An overhanging part Oa, namely, a part projecting toward the front side F beyond the line connecting the

posts

30, of each of the wafers W held on the boat for heat treatment is large. Therefore, stress is concentrated on parts of the wafer W corresponding to the support surfaces 32 a (particularly, the edges of the support surfaces 32 a) of the side posts 30. Consequently, flaws are liable to be formed in the back surfaces of the wafers W, and the flaws cause slips (defects in crystals) when the wafers W are subjected to a thermal process.

Position and length of a slip are related with the position of a flaw formed in the back surface of the wafer and the magnitude of stress. The deeper the flaw or the greater the stress, the more a slip is likely to occur from the flaw. FIG. 10 shows a slip starting point Sa in a wafer W. A flaw is formed in a region of a predetermined range α (α=about 7 to about 8 mm) from the edge into a device region, and a slip starts from the flaw. Slips deteriorate the quality of products and reduces yield. There is a tendency that slips occur particularly in a large wafer of, for example 300 mm in diameter when the wafer is processed for a thermal process at high temperatures on the order of 1000° C.

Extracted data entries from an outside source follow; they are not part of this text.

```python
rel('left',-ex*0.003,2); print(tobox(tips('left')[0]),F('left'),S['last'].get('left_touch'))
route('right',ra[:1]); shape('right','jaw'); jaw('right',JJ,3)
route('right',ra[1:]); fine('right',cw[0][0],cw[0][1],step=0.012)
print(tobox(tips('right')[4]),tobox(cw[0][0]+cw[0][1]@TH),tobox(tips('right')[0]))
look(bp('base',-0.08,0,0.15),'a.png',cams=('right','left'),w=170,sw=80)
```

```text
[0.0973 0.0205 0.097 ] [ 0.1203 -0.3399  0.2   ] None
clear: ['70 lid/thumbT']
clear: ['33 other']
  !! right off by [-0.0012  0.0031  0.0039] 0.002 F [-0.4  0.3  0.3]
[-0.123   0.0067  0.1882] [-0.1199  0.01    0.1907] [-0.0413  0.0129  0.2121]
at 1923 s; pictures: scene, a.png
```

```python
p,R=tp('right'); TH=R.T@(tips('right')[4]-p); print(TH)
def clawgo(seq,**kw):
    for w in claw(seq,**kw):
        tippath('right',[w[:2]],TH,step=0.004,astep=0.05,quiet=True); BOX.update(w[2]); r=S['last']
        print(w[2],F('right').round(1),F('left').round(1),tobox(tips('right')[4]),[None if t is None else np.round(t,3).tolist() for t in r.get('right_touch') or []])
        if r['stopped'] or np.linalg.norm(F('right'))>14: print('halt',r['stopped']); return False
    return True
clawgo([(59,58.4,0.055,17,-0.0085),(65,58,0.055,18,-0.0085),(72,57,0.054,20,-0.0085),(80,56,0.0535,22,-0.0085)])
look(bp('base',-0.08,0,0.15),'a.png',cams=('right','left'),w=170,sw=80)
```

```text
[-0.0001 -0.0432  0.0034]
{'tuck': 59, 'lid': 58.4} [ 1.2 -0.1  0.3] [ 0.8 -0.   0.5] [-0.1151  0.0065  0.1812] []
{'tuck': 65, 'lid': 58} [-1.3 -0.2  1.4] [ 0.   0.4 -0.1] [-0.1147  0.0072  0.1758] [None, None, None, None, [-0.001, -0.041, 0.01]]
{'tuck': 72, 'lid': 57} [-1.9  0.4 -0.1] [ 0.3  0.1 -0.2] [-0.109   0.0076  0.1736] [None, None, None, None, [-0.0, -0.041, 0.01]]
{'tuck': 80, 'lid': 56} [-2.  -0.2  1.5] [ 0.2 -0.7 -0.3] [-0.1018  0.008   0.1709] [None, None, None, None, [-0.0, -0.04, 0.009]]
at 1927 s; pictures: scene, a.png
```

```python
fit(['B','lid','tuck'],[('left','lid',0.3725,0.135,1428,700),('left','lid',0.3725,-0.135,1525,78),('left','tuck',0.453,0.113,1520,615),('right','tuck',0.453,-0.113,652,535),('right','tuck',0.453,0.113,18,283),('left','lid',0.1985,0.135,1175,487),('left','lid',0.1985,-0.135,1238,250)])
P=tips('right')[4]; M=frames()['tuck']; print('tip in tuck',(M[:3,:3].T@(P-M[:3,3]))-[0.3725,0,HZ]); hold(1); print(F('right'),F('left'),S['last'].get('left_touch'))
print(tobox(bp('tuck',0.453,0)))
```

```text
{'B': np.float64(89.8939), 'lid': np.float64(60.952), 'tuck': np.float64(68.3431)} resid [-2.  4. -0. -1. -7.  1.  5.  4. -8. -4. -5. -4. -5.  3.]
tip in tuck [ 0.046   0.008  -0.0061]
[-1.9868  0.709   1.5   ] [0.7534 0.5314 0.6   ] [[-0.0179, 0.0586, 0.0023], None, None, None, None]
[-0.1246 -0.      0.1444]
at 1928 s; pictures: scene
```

Slip control techniques proposed in, for example, JP9-50967A and JP10-22228A employ wide side posts extending from a position corresponding to the center of a wafer toward the front side, and having wafer support surfaces of a long circumferential length extending along the circumferences of wafers. However, those prior art slip control techniques are not necessarily satisfactory in effects in preventing the formation of flaws in parts of the back surface corresponding to the device region of the wafer and controlling the occurrence of slips. Moreover, there is the possibility that wafers held on the conventional boat for heat treatment are caused to slide out of position toward the front side (open side) by vibrations and fall off the boat for heat treatment.

DISCLOSURE OF THE INVENTION

The present invention has been made in view of the foregoing circumstances and it is therefore an object of the present invention to provide a boat for heat treatment capable of holding workpieces without flawing parts of the back surface of the workpiece corresponding to a device region of the same, of limiting a region in which slops occur to a peripheral part of the workpiece and of preventing the workpiece from falling off, and to provide a vertical heat treatment apparatus.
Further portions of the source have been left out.